Recently a friend sent me a YouTube video from the Climate Town channel called Who Actually Controls Gas Prices? I must say that the guy in the video is accurate on most of the issues. He assigns cause and effect where it belongs.
However, near the end of the video, he complained that after the Covid-19 pandemic and subsequent stay-at-home orders crashed oil prices, oil companies stopped drilling. He said that they would rather withhold production to make more money.
Outside of the irony of a climate change activist complaining that not enough oil is being produced to keep prices low, he got this part mostly wrong. Although the charge has often been leveled at oil companies over the past couple of years, after the Covid-19 crash the number of rigs drilling for oil steadily increased.
A year after the crash, the rig count had risen by over 50%. Two years later, it had doubled. And after two and a half years, the rig count had more than tripled from the levels of the crash.
So, contrary to the claims, oil companies were definitely drilling. But the nugget of truth is that they weren’t ramping up drilling as fast as they had in the past. They didn’t get back to pre-Covid levels, for a very simple reason. They had been burned multiple times over the past decade by over-drilling and causing prices to crash.
But it turns out that maybe the experts in the oil industry knew what they were doing, and the non-experts offering commentary on what they should be doing were way off base.
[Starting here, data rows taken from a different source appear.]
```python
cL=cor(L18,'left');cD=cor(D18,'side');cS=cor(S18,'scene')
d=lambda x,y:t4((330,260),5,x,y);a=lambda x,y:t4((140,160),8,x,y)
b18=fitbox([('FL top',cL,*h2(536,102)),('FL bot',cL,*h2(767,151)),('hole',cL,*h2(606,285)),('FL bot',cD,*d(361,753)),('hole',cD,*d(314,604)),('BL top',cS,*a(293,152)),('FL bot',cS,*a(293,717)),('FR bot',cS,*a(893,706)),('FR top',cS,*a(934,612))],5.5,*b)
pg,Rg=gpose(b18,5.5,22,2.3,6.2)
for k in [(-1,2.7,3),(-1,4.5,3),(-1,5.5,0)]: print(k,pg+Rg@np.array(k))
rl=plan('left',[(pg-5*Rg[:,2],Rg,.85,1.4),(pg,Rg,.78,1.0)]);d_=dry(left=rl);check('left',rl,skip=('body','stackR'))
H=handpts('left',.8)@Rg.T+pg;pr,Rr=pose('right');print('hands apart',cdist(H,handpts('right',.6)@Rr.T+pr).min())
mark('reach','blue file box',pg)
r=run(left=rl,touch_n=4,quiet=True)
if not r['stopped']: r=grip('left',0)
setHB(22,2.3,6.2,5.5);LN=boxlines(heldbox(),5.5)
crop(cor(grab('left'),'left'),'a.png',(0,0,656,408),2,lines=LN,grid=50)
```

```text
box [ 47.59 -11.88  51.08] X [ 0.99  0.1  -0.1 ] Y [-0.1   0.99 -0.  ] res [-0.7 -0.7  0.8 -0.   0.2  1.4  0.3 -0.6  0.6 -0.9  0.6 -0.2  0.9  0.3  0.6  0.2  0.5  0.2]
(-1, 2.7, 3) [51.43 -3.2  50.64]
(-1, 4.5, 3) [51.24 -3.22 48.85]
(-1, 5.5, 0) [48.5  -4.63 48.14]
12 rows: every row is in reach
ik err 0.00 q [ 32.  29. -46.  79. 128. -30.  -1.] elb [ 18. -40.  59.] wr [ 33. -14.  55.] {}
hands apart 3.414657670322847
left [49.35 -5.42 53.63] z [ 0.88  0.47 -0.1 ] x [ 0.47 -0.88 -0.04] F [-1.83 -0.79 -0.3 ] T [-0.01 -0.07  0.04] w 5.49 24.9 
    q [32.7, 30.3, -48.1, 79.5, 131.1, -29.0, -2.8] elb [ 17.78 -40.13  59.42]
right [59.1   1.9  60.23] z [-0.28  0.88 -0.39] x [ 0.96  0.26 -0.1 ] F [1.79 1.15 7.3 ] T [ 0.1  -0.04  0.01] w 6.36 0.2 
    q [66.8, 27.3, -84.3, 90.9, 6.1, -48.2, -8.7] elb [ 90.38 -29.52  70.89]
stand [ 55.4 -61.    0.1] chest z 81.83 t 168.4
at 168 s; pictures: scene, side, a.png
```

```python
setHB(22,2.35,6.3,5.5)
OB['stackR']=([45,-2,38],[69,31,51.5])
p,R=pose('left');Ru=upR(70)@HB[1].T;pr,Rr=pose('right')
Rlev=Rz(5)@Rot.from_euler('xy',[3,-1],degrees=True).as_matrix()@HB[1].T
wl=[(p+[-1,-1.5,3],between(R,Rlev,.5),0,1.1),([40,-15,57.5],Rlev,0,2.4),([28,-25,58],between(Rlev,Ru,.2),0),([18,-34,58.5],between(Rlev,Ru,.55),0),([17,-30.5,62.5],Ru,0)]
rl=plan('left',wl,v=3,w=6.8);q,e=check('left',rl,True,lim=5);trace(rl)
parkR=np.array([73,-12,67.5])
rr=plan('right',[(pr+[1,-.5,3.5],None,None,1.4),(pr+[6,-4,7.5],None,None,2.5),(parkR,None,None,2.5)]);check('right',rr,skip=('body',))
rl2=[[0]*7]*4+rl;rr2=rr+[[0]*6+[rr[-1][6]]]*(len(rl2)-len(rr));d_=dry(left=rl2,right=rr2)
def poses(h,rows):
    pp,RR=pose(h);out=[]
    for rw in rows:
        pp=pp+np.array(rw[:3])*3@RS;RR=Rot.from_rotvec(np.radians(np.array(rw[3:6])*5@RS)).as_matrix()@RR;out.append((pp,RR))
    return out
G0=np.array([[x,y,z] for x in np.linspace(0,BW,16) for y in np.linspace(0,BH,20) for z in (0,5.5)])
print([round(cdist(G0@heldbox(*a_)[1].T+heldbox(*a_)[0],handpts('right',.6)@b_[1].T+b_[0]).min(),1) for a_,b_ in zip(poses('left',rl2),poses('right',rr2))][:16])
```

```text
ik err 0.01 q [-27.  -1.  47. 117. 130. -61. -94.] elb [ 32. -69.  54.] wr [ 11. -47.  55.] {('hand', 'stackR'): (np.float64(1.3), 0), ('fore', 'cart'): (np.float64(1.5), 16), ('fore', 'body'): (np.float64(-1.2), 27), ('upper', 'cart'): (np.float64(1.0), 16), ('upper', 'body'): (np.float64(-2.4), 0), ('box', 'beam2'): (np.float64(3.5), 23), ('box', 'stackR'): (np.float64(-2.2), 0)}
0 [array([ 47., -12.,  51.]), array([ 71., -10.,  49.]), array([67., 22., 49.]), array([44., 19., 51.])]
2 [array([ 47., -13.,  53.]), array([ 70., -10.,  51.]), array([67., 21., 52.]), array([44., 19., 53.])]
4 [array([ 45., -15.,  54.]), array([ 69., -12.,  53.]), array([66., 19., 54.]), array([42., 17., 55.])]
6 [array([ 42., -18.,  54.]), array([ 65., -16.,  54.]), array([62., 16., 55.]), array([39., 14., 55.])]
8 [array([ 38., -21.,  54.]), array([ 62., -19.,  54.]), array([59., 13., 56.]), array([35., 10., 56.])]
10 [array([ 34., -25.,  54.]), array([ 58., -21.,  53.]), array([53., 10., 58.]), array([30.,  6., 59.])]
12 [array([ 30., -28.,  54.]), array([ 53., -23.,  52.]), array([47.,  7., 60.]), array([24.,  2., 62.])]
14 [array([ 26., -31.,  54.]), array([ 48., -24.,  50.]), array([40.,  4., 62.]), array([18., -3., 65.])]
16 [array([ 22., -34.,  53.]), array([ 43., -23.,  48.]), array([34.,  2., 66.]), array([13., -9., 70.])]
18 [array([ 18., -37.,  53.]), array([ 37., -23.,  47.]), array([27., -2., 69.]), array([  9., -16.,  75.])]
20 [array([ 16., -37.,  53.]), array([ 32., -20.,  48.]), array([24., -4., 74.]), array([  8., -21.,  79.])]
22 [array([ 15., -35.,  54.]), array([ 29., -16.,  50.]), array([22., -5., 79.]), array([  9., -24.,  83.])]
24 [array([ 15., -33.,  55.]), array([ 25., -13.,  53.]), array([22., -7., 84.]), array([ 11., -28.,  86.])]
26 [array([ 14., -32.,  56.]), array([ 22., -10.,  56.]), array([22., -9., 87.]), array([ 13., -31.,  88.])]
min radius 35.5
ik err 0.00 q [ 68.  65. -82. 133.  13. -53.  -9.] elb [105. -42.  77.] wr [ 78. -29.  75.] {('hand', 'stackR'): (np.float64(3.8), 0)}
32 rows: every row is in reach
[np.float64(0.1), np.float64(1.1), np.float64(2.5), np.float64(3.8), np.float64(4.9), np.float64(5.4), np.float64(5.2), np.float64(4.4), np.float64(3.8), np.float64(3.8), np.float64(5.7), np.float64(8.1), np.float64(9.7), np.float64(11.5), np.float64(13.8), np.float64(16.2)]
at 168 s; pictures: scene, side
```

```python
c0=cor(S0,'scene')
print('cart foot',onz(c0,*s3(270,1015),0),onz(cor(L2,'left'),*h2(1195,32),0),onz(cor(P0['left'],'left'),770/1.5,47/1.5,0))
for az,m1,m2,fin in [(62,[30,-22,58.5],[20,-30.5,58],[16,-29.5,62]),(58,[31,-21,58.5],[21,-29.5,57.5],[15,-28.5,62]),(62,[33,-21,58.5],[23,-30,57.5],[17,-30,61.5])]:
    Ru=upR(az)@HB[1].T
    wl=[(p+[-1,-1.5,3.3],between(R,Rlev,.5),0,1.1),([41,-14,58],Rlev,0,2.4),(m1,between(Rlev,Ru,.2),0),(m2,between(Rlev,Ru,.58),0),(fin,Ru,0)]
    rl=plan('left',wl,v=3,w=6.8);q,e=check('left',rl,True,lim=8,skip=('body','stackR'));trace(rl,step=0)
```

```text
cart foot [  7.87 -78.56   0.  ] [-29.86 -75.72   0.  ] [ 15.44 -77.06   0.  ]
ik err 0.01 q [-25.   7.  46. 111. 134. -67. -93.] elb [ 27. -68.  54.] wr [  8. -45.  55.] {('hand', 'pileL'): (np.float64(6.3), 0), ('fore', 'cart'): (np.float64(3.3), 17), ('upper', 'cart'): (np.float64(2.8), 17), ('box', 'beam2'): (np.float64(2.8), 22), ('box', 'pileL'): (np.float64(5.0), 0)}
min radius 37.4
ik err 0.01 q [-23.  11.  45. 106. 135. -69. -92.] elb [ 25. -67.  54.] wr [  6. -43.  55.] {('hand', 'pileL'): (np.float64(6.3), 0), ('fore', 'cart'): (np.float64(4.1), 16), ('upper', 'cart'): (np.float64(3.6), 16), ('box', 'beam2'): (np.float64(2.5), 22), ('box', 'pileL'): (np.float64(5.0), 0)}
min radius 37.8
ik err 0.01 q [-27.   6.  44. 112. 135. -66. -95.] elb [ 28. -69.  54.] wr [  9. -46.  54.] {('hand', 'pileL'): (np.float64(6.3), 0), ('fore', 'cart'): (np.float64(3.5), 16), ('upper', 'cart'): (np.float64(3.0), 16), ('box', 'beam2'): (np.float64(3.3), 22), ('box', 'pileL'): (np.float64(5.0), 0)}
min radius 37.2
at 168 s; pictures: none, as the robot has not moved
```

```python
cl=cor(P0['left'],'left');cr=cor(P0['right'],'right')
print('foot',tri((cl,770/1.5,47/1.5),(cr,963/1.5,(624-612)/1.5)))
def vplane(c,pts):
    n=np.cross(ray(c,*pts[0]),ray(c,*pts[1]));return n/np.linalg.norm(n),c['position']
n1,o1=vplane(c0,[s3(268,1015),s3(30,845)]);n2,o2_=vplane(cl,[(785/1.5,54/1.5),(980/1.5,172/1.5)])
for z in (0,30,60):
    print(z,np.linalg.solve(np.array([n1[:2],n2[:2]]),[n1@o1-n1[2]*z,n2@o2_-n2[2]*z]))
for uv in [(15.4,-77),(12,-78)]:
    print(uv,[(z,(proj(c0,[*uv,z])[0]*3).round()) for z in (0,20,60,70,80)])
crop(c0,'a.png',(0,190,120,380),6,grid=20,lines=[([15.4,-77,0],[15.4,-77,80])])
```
The fact is that oil production has been steadily rising since the Covid-19 crash. In each of President Biden’s first two years in office, production grew during the year. It will do so again this year.
By the beginning of 2023, it looked like the U.S. could set a new annual production record during the year. In fact, I made that one of my 2023 energy predictions in January.
I was less sure that the previous monthly production record — 13.0 million barrels per day (bpd) set in November 2019 — w0uld be broken. We started 2023 at 12.6 million bpd, and by May that was only up to 12.7 million bpd. But high oil prices during the summer resulted in a production surge, and with the recent official release of the August monthly numbers, a new record was set at 13.05 million bpd.
You can find oil production numbers at the Energy Information Administration (EIA) in multiple places. The U.S. Field Production of Crude Oil shows monthly averages, but they are always a couple of months behind. For example, as I write this on 11/8/23, August is the most recent month that is posted.
But you can find weekly production numbers in the EIA’s Petroleum Status Report that is published every Wednesday. There is a table from that report called U.S. Petroleum Balance Sheet, and it shows the status of U.S. oil production, inventories, imports, etc. for the previous week. Here is an excerpt from the latest release of that report, covering statistics through 10/27/23:
Note that each of the two most recent weeks, as well as the average for the past four weeks — covering nearly the whole of October — was 13.2 million bpd. That is well above the recently set monthly record from August 2023, as well as the previous record of 13.0 million bpd from November 2019.
Further, the previous annual record, set in 2019, was 12.3 million bpd. Every monthly production average this year has been above that level. With weekly production currently running at 13.2 million bpd, at this point it’s almost a foregone conclusion that 2023 will set a new annual oil production record. The previous monthly record has fallen, and (as I predicted in January) the annual record will fall as well.
None of this should take away from the fact that the Biden Administration has made many decisions that were opposed by the oil industry. But I have always maintained that a president’s impact on oil production (and gasoline prices) is greatly overrated. Yes, they can have an impact, but it’s almost always long-term. The decisions President Biden is making now can impact oil production, but not for several years.
But ultimately, the biggest factor impacting oil production is the price of oil. Nevertheless, headed into an election year it’s going to be more challenging to run against Biden’s energy policies, when he can point to all-time high oil production and say “I must be doing something right.”